## Abstract

Discrete optimization algorithms exist for analysis of network optimization of flow problems. Computer programs written from these algorithms can be used for local area network analysis of point-to-point computer networks, transportation networks, resource allocation, distribution, and production scheduling. One aspect of a network that can be optimized using discrete optimization algorithms is the length of the path that data will take when traveling through the network. One node in the network signifies the source node and a second node is the sink or destination. The object is to find the shortest path between the two nodes. The definition of shortest path depends on the quantity analyzed in the network. "Shortest path" can represent the fastest path, most cost-efficient path, most fuel-efficient path, etc.
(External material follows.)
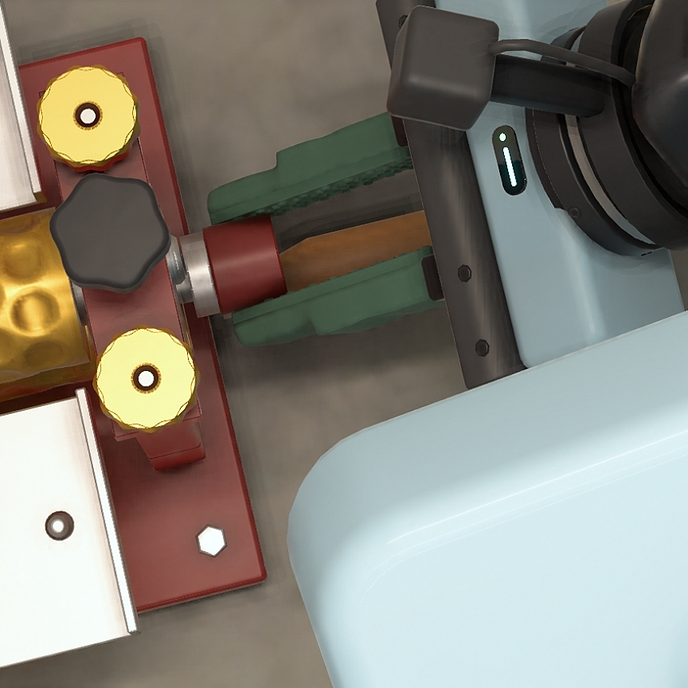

Also, different levels of computation may be required. It may be necessary to find the shortest path between two nodes in a network, the shortest path between a source node and all other nodes in a network, or the shortest path between all pairs of nodes in a network. The complexity, performance, and results of different optimization methods can be compared using a series of network models. A comparison of the algorithms researched and results of the computer analysis will be shown.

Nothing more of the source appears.